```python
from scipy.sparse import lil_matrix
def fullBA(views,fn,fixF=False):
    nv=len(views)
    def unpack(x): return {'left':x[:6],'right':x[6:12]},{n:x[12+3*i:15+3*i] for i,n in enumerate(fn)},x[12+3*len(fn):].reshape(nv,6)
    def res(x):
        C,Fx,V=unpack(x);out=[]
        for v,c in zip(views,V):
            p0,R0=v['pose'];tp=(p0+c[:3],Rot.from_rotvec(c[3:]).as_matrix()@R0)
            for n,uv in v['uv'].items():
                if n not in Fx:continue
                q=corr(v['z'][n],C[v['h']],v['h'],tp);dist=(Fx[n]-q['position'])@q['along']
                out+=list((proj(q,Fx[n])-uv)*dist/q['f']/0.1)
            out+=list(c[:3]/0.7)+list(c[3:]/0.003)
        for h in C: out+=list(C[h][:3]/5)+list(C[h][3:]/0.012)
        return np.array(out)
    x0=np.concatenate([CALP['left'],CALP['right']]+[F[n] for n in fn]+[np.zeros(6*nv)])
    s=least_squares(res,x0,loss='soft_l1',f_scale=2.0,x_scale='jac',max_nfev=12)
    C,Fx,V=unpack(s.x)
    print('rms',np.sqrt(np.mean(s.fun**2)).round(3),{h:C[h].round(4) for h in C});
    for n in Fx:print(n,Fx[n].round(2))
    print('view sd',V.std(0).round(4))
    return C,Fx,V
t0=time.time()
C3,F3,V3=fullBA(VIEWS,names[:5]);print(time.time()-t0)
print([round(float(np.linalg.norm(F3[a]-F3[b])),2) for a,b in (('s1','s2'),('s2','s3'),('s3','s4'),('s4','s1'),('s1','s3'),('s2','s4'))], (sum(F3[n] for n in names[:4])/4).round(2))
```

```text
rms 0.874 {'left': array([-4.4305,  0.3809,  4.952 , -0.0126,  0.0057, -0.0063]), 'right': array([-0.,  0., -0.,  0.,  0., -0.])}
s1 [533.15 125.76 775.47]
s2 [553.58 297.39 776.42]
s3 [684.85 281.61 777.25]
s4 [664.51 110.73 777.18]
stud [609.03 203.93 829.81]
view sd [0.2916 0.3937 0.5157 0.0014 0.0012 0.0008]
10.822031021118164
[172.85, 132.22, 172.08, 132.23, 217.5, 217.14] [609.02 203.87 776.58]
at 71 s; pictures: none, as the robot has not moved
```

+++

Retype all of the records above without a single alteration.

```python
from scipy.sparse import lil_matrix
def fullBA(views,fn,fixF=False):
    nv=len(views)
    def unpack(x): return {'left':x[:6],'right':x[6:12]},{n:x[12+3*i:15+3*i] for i,n in enumerate(fn)},x[12+3*len(fn):].reshape(nv,6)
    def res(x):
        C,Fx,V=unpack(x);out=[]
        for v,c in zip(views,V):
            p0,R0=v['pose'];tp=(p0+c[:3],Rot.from_rotvec(c[3:]).as_matrix()@R0)
            for n,uv in v['uv'].items():
                if n not in Fx:continue
                q=corr(v['z'][n],C[v['h']],v['h'],tp);dist=(Fx[n]-q['position'])@q['along']
                out+=list((proj(q,Fx[n])-uv)*dist/q['f']/0.1)
            out+=list(c[:3]/0.7)+list(c[3:]/0.003)
        for h in C: out+=list(C[h][:3]/5)+list(C[h][3:]/0.012)
        return np.array(out)
    x0=np.concatenate([CALP['left'],CALP['right']]+[F[n] for n in fn]+[np.zeros(6*nv)])
    s=least_squares(res,x0,loss='soft_l1',f_scale=2.0,x_scale='jac',max_nfev=12)
    C,Fx,V=unpack(s.x)
    print('rms',np.sqrt(np.mean(s.fun**2)).round(3),{h:C[h].round(4) for h in C});
    for n in Fx:print(n,Fx[n].round(2))
    print('view sd',V.std(0).round(4))
    return C,Fx,V
t0=time.time()
C3,F3,V3=fullBA(VIEWS,names[:5]);print(time.time()-t0)
print([round(float(np.linalg.norm(F3[a]-F3[b])),2) for a,b in (('s1','s2'),('s2','s3'),('s3','s4'),('s4','s1'),('s1','s3'),('s2','s4'))], (sum(F3[n] for n in names[:4])/4).round(2))
```

```text
rms 0.874 {'left': array([-4.4305,  0.3809,  4.952 , -0.0126,  0.0057, -0.0063]), 'right': array([-0.,  0., -0.,  0.,  0., -0.])}
s1 [533.15 125.76 775.47]
s2 [553.58 297.39 776.42]
s3 [684.85 281.61 777.25]
s4 [664.51 110.73 777.18]
stud [609.03 203.93 829.81]
view sd [0.2916 0.3937 0.5157 0.0014 0.0012 0.0008]
10.822031021118164
[172.85, 132.22, 172.08, 132.23, 217.5, 217.14] [609.02 203.87 776.58]
at 71 s; pictures: none, as the robot has not moved
```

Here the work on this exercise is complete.